When making lifetime gifts you should review your will. You can, for example, change your will to stipulate how any tax arising on the gifts after your death should be dealt with. You can also include a provision that takes into account any gifts you have made during your lifetime, so that an individual’s share of your estate is effectively reduced by the value they have already received.
Can I give away assets so that I do not have to pay care home fees?
Giving away assets, by whatever means, as an attempt to avoid paying care home fees is not advisable. Where there has been a deliberate attempt to reduce the value of your assets to avoid paying care home fees, your local authority has the power to effectively ignore the gifts you have made and require care home fees to be paid by the recipients of the gifts.

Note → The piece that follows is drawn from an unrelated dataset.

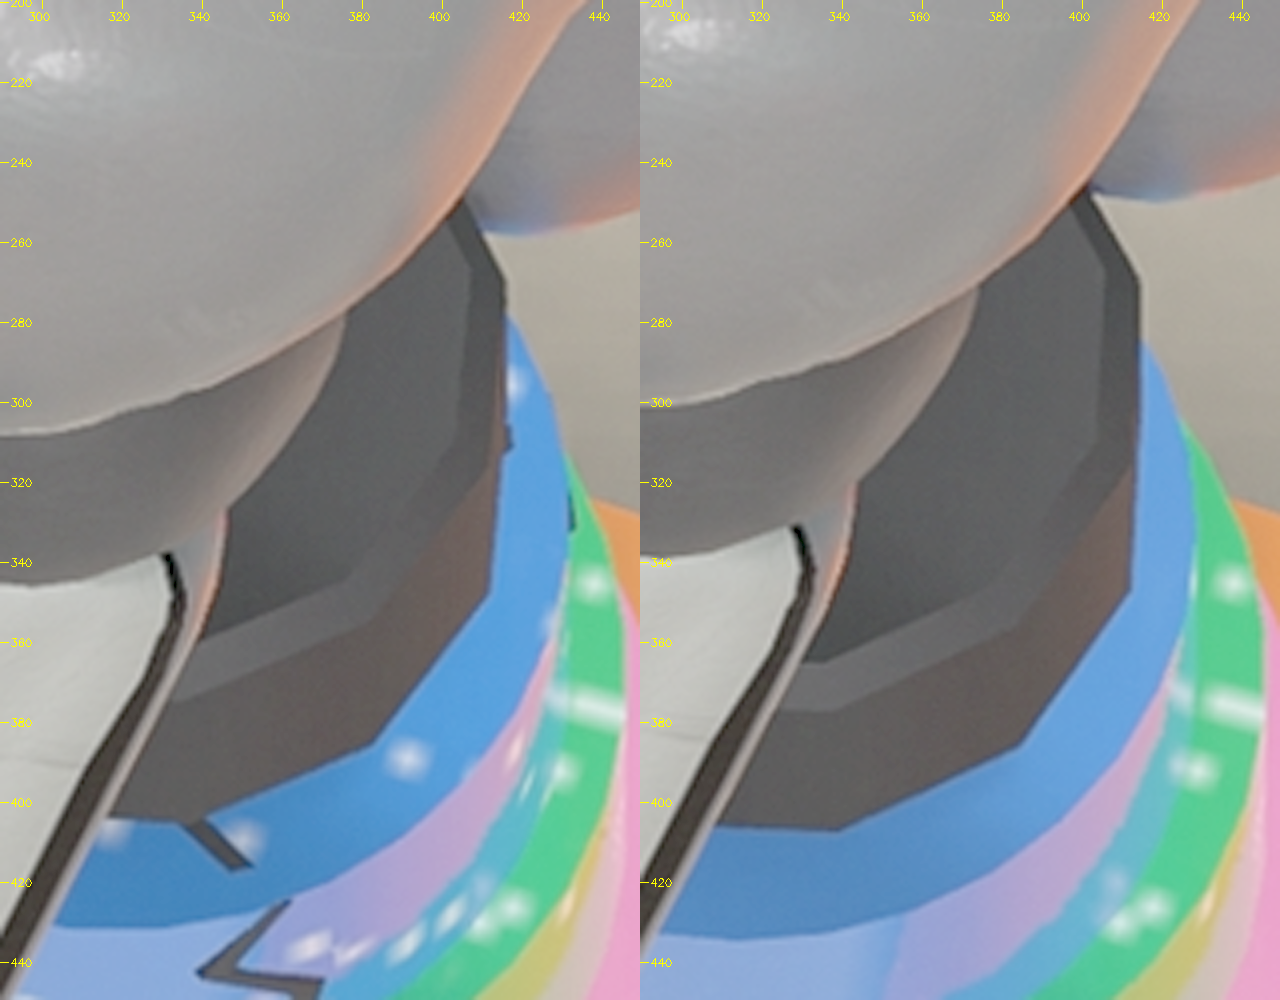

If you are part of a couple, you might consider giving away your respective shares of the family home by putting them into a trust, which would provide for the share originally owned by the first of you to die, to be protected from attack in the event the survivor needs to go into a care home at some point. Putting such an arrangement in place will, however, require specialist advice.
What else do I need to consider?
It is never a good idea to give away your main asset or leave yourself without a safety net for the future. Any gifts should be considered carefully and only made if your standard of living will not be adversely affected and your remaining assets will be sufficient for your needs, even if your circumstances change.
The contents of this article are for the purposes of general awareness only. They do not purport to constitute legal or professional advice. The law may have changed since this article was published. Readers should not act on the basis of the information included and should take appropriate professional advice upon their own particular circumstances.